Tomando una expresión de Pablo VI, muy querida por Juan Pablo II, cabría decir que los clubes juveniles son lugares donde se enseña a ser «expertos de humanidad»[2];
por eso, sería una gran equivocación plantear su interés solo en
función de los resultados académicos o deportivos que alcanzan.
Jugar para vivir
En griego, educación (paideia) y juego (paidiá)
son términos del mismo campo semántico. Y es que aprendiendo a jugar se
adquiere, a la vez, una actitud muy útil para afrontar la vida.
Aunque
parezca paradójico, no sólo los niños tienen necesidad de jugar.

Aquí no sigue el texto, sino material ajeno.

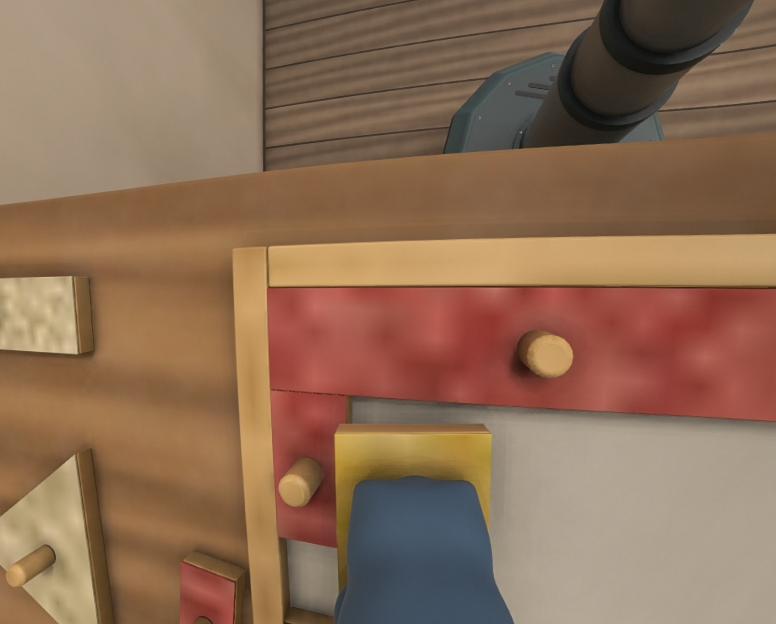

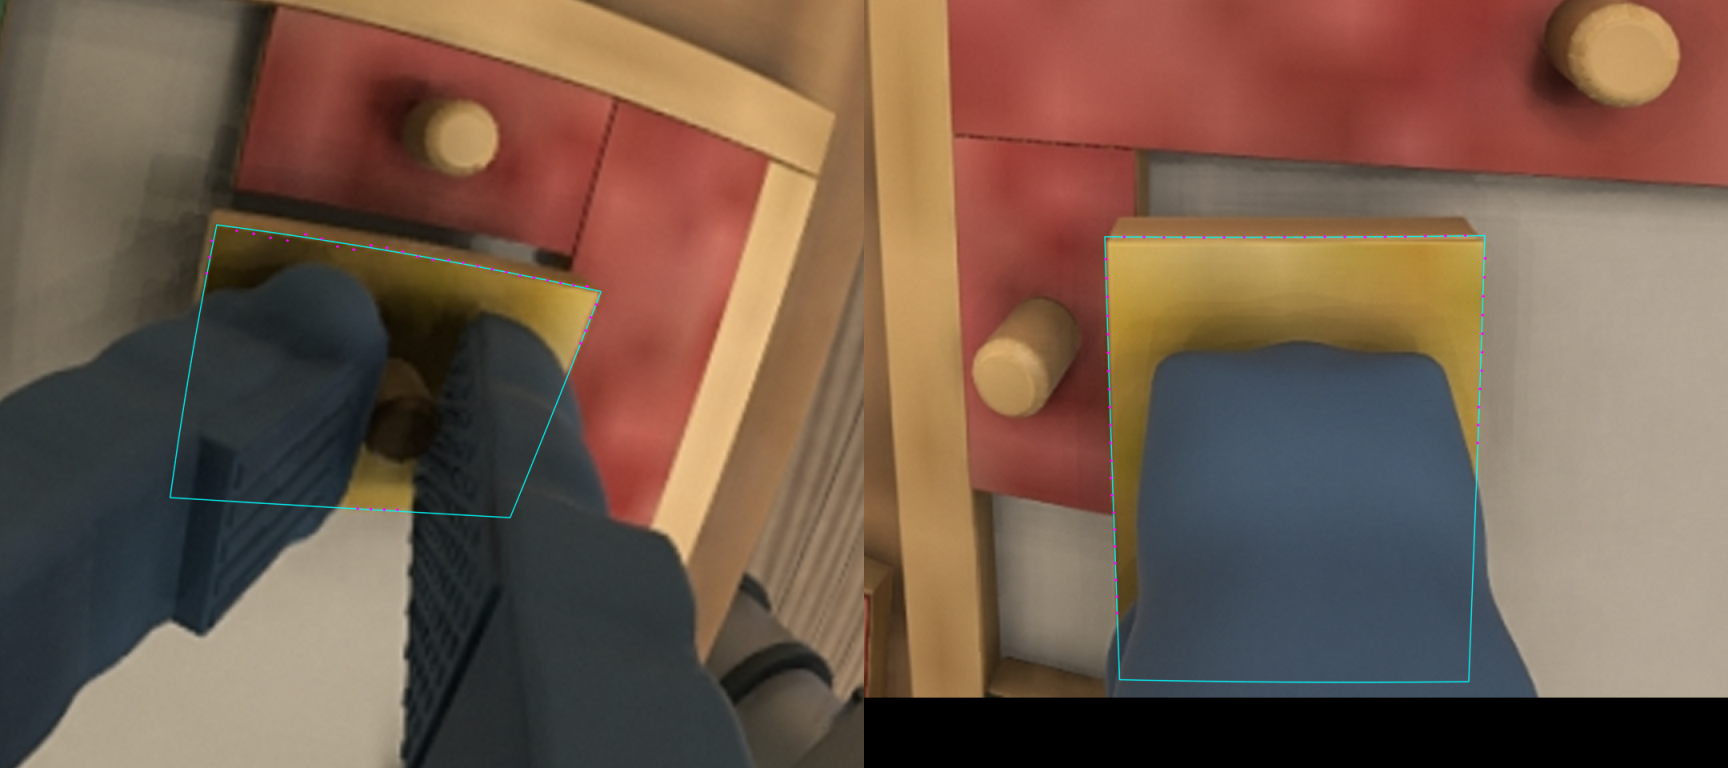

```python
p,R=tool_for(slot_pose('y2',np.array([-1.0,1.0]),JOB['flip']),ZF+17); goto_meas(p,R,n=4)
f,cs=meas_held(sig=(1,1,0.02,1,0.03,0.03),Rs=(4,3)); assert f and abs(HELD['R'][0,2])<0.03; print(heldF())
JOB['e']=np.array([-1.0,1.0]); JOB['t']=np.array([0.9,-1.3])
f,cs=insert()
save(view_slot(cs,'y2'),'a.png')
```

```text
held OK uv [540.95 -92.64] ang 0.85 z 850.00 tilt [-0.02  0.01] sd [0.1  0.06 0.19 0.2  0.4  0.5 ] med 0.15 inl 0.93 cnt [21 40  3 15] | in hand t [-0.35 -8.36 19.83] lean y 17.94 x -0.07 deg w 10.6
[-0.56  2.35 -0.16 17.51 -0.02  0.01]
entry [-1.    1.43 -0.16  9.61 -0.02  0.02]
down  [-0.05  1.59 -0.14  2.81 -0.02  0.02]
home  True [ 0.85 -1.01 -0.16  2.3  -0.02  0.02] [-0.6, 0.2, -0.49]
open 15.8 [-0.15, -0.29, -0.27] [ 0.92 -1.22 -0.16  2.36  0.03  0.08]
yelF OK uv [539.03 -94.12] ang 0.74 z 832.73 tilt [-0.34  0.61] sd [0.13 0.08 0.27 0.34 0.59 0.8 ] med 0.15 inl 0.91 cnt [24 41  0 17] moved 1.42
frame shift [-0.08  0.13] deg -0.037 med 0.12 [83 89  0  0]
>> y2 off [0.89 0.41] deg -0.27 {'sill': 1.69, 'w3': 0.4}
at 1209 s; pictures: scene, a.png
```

Incluso se puede decir que el hombre debe jugar más cuanto más anciano
sea. Todos hemos conocido personas a las que la vejez ha desconcertado:
descubren que no tienen las fuerzas que tenían antes, y creen que no
pueden afrontar los desafíos de la vida.
Una
actitud que, por lo demás, podemos encontrar en muchos jóvenes,
ancianos prematuros, que parecen carecer de la flexibilidad necesaria
para acometer situaciones nuevas.
Por
el contrario, probablemente nos hemos relacionado con personas mayores
que mantienen un espíritu joven: capacidad de ilusionarse, de
recomenzar, de afrontar cada nuevo día como un día de estreno. Y esto
aunque a veces posean limitaciones físicas notables.
Estos
casos ponen de manifiesto que, a medida que el hombre crece, cobra cada
vez más importancia encarar la vida con cierto sentido lúdico. Porque
quien ha aprendido a jugar sabe relativizar los logros −éxitos o
fracasos− y descubrir el valor del juego mismo; conoce la satisfacción
que da ensayar nuevas soluciones para ganar; evita la mediocridad que
busca el resultado, pero arruina la diversión. Disposiciones que pueden
aplicarse a las cosas “serias” de la vida, a las tareas
corrientes, a las nuevas situaciones que, abordadas de otro modo,
podrían llevar al desánimo o a un sentimiento de incapacidad.
Trabajo
y juego tienen sus tiempos diversos: pero la actitud con la que uno y
otro se planean no tiene por qué ser distinta, pues la misma persona es
quien trabaja y quien juega.
Las
obras humanas son efímeras, y por eso no merecen ser tomadas demasiado
en serio. Su valor más alto −como ha enseñado san Josemaría− consiste en
que ahí nos espera Dios. La vida sólo tiene sentido pleno cuando
hacemos las cosas por amor a Él… mejor aún: en la medida en que las
hacemos con Él.
La
seriedad de la vida está en que no podemos bromear con la gracia que
Dios nos ofrece, con las oportunidades que nos da. Aunque, bien visto,
de algún modo, también el Señor se sirve de la gracia para bromear con
el hombre: Él escribe perfectamente con la pata de una mesa[3], decía san Josemaría.
Sólo
la relación con Dios es capaz de dar estabilidad, nervio y sentido a la
vida y a todas las obras humanas. El filósofo Platón intuyó esta gran verdad: «es
menester tratar seriamente las cosas serias, pero no las que no lo son.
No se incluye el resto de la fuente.